Australian food, may contain traces of what?!!

Moving from the UK to Australia, these food differences are a bit bizarre!

  • Chocolate, yak just yak. You see Dairy Milk then taste the vile monstrosity and view never again. I have to raid the European chocolate, hello Lindt you’re just usually for special occasions, but here you’re my go to for sugar and PMT fix. The limited edition honeycomb mars bar is passable, I think all the sugar makes it taste pretty good so you can’t taste the dodgy chocolate! Crunchie, after over a year I can now tolerate!
  • Tim tams? They’re like penguins, but not as good, although they come in a large variety of flavours.
  • Chicken burgers etc are mostly thigh not chicken breast – I kept getting nasty surprises!
  • Crisps are dire – someone send me a care package – I need Frisps, Discos, French Fries, Monster Munch and Kettle Chips in my life!
  • The colours are just wrong – think you’ve finally found prawn cocktail flavour crisps? That familiar pink packet will have you crying when you realise it’s really salt and vinegar. Blue packet, no it’s not cheese and onion either. Want pickled onion, forget about it!!
  • Sweets (or lollies) as they’re called here aren’t great. You’ll need to go to a British lolly shop if you want anything like fizzy dummies from back home.
  • Flavours are different – pick up a pack of skittles, yum that green apple tasted a lot nicer than the lime, but the purple one, usually my blackcurranty goodness flavour, gross just gross, some awful grape fake flavour!
  • Christmas party food sucks, you can buy mini Asian treats but that’s about it! How is it Christmas without Christmas party food?
  • Orange Fanta in the fast restaurants tastes great – just like the USA, I guessing it’s still full of nasty ingredients but I don’t care I love it! Buy it in the bottle and not so great. Bizarre!
  • Hungry Jacks (Burger King), KFC & McDonalds (or Maccas as they call it – sure you sell similar things, but just so not the same, this is enough to send me packing for home!
  • Get a burger & you’ll most likely get both BBQ & mayo on it. I don’t get it – tomato please any day!
  • Brown sauce is virtually none existent. Mint sauce you’ll need to pay a premium price for imported stuff, but they do have mint jelly. Want Thai sweet chilli sauce? Read the packaging the Australian version is just plain wrong!
  • A trip to the supermarket makes me cry, if you don’t get the Macarena song stuck in your head from all the golden oldie songs they play, then unless you’ve managed a find a superstore then kiss choice goodbye.
  • Want a vast choice of salad or fruit though and you’re in the right place.  Just watch out, the fruit doesn’t last that long.
  • You’ll definitely get to try a lot more things, I might pass on the ducks feet but have tried loads of new fruit and vegetables – pomelo makes a great cocktail!
  • Passion fruit juice?
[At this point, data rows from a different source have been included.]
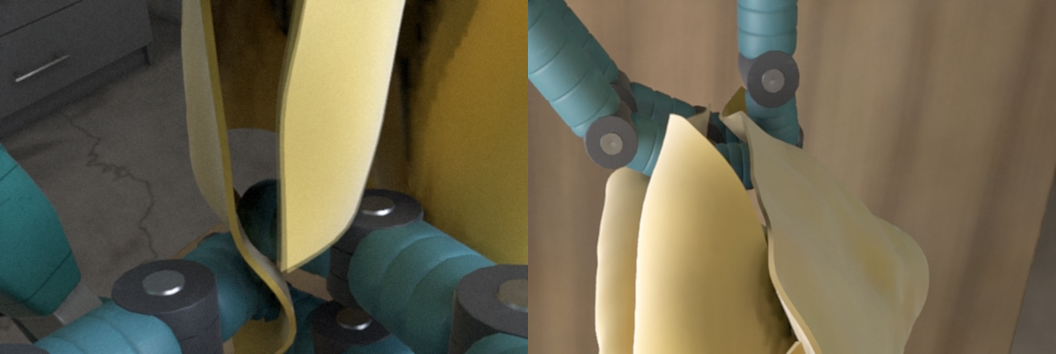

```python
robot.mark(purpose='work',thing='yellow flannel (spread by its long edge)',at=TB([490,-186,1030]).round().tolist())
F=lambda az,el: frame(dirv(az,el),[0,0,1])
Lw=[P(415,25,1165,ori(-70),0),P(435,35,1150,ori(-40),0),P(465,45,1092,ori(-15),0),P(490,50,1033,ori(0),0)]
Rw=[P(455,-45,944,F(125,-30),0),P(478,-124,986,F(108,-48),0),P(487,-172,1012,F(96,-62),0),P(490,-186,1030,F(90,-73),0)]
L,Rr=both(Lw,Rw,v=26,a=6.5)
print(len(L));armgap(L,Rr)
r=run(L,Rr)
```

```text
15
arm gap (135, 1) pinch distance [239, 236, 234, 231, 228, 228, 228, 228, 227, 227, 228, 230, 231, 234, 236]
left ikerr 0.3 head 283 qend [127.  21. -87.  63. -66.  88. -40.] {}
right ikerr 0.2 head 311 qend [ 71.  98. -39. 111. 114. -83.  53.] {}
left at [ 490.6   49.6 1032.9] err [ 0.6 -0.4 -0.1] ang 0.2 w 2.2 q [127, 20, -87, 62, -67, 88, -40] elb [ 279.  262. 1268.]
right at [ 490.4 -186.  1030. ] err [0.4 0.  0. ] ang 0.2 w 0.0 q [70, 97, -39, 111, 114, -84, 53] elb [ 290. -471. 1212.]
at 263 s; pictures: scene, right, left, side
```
Good luck, I’m surrounded by an abundance of passion fruits – a white tart one I’ve never heard of before and those as big as an orange so why oh why no passionfruit juice?!!
    Of course you know that means no porn star martinis right?
  • Spirits mean an expensive trip to the bottle o (liquor store), but there’s plenty of wine to choose from.
  • Saving cash? Check carefully if you have allergies, you need to be sure you can drink traces of fish and eggs in your goon!
  • Get used to serving yourself in restaurants, a lot give you a buzzer to collect your own food.
  • Want your usual chicken fried rice and chips from the chippy? You’ll have to visit two shops. Get used to Chinese food not tasting anything like the Chinese food you know and love.
  • Don’t get me started on the fish & chips but at least they have more choices on the fish & if you want to be healthy you can get it grilled. Blue eyed cod tastes like chicken by the way. Someone asking about flake? That’s shark by the way, not dandruff or cocaine!
  • Fancy a sausage? Or should that be a banger, snorker or a snag! Check the contents, beef is just plain wrong, don’t get me started on chicken! Want a sausage roll? Check the ingredients, you won’t find pork sausage in that either, it’ll be a mixture of beef and mutton – WTF?!
  • You’ll think you’re in the States with eggplant and zucchini.
  • Anyone for butternut pumpkin? That’s squash to you and me!
  • Capsicum is a pepper by the way, and the red, yellow and orange variety are shockingly double the price of the green.
  • Spanish chorizo – just forget it. And imitation saffron power, wow okay then, now what would those Spaniards say? – good job Jamie Oliver didn’t use that too!!